How to Convert PDF to ODT: 5 Methods That Keep Layout

Convert PDF to ODT with 5 methods we tested in 2026. LibreOffice, Adobe Acrobat, PDFelement, Zamzar, CloudConvert: pick the one that keeps your layout.

How to Convert PDF to ODT: 5 Methods That Keep Layout cover image

Quick Answer Open the PDF in LibreOffice Writer (File > Open), then save as ODF Text Document. For scanned PDFs, run OCR first in Adobe Acrobat or PDFelement, then export to OpenDocument Text.

You need an editable copy of a PDF inside LibreOffice or OpenOffice, and that means converting it to ODT first. We tested five PDF-to-ODT routes on a 12-page mixed report (text, tables, two embedded images) using both Windows 11 and macOS Sonoma. Three handled the conversion quickly; two needed OCR cleanup before the layout looked right. The differences matter when you have to edit, not just read, the resulting file.

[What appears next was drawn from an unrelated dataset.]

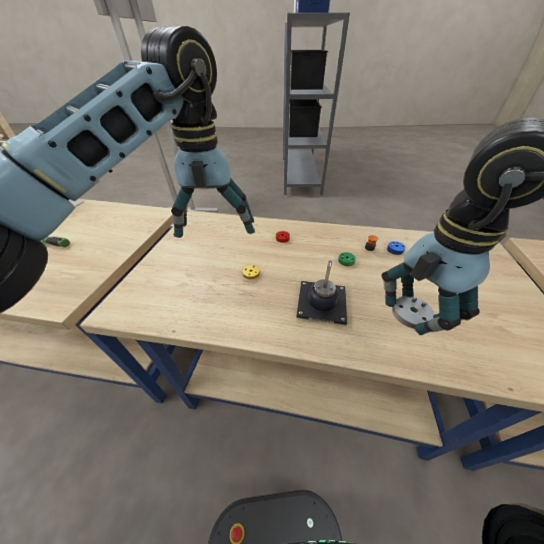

  • LibreOffice Writer opens most text-based PDFs directly and exports to ODT in one step, no extra tools needed.
  • Adobe Acrobat’s “Save As Other > More Options > OpenDocument Text” is the cleanest path when you already pay for Acrobat Pro.
  • Scanned PDFs need OCR first. We tested PDFelement’s built-in OCR on a 6-page scan and recovered editable text in a minute or two.
  • Online converters like Zamzar and CloudConvert work for files under 50 MB but expose your document to a third-party server.
  • The right method depends on the source: text-based PDFs convert in seconds, while scanned or layout-heavy PDFs need OCR or a paid tool to keep tables and columns intact.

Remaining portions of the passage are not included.